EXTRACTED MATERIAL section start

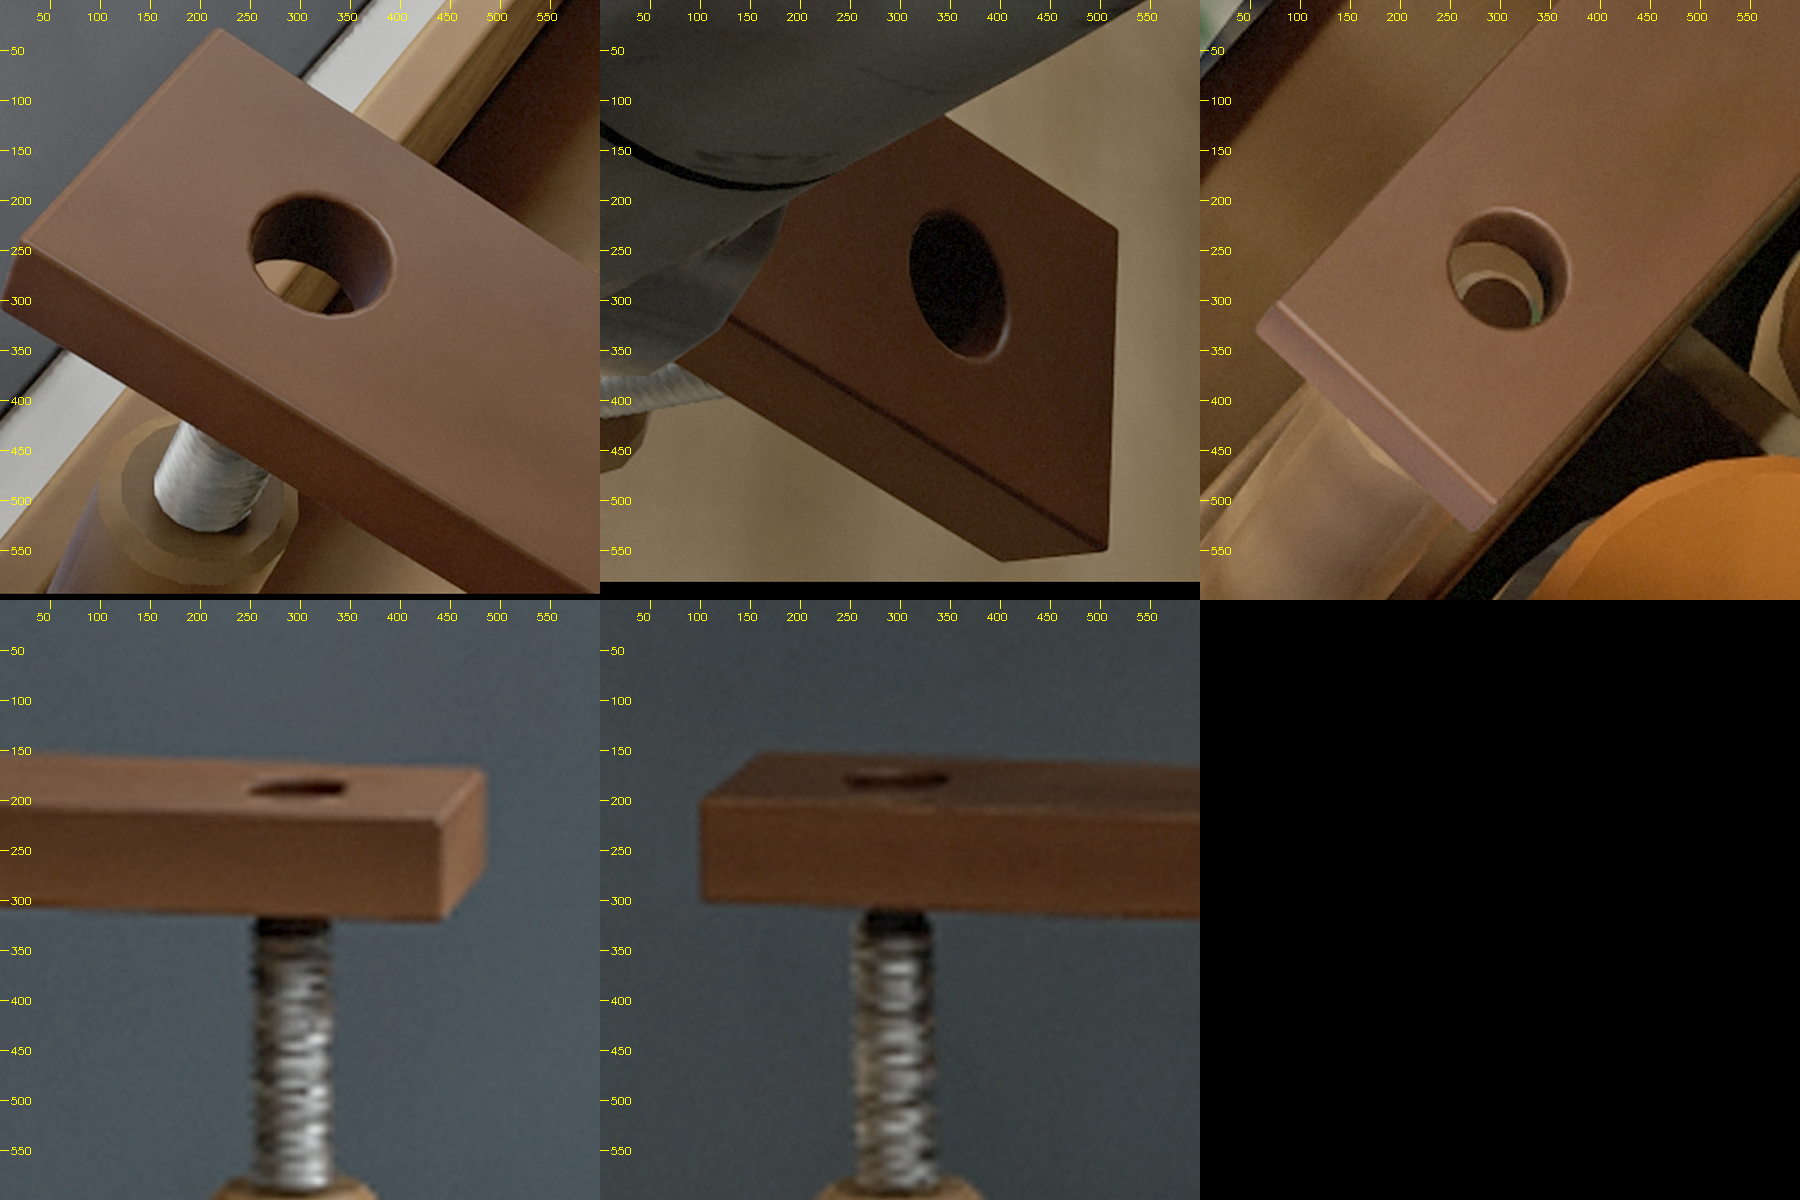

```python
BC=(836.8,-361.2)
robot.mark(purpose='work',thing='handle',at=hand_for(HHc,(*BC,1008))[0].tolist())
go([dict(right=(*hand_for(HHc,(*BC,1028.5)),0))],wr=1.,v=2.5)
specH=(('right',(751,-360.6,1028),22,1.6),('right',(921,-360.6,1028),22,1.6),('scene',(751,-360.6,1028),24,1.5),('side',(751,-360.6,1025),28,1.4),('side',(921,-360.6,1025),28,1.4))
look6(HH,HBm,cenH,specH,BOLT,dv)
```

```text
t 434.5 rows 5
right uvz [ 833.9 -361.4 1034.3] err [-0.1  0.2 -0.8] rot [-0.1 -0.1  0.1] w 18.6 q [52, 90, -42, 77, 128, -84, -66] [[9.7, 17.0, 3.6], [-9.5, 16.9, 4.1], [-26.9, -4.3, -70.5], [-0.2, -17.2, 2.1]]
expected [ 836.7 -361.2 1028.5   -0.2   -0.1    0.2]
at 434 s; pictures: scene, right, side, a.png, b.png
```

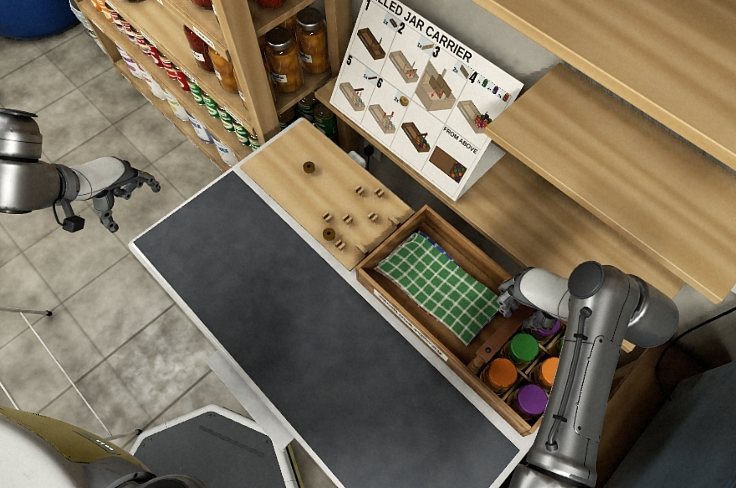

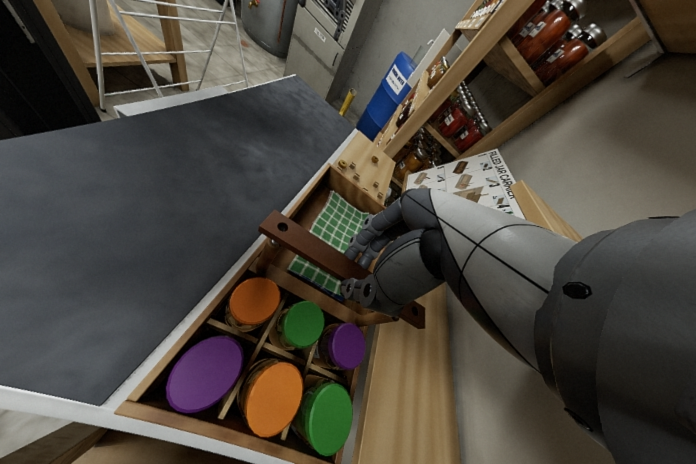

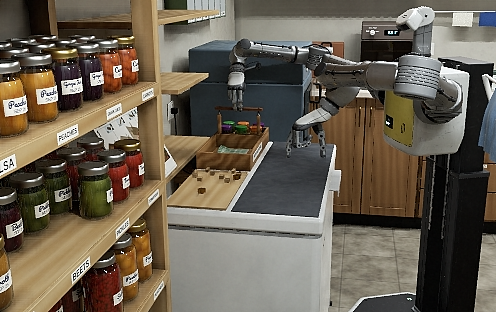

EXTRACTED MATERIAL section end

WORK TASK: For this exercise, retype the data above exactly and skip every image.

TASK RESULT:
```python
BC=(836.8,-361.2)
robot.mark(purpose='work',thing='handle',at=hand_for(HHc,(*BC,1008))[0].tolist())
go([dict(right=(*hand_for(HHc,(*BC,1028.5)),0))],wr=1.,v=2.5)
specH=(('right',(751,-360.6,1028),22,1.6),('right',(921,-360.6,1028),22,1.6),('scene',(751,-360.6,1028),24,1.5),('side',(751,-360.6,1025),28,1.4),('side',(921,-360.6,1025),28,1.4))
look6(HH,HBm,cenH,specH,BOLT,dv)
```

```text
t 434.5 rows 5
right uvz [ 833.9 -361.4 1034.3] err [-0.1  0.2 -0.8] rot [-0.1 -0.1  0.1] w 18.6 q [52, 90, -42, 77, 128, -84, -66] [[9.7, 17.0, 3.6], [-9.5, 16.9, 4.1], [-26.9, -4.3, -70.5], [-0.2, -17.2, 2.1]]
expected [ 836.7 -361.2 1028.5   -0.2   -0.1    0.2]
at 434 s; pictures: scene, right, side, a.png, b.png
```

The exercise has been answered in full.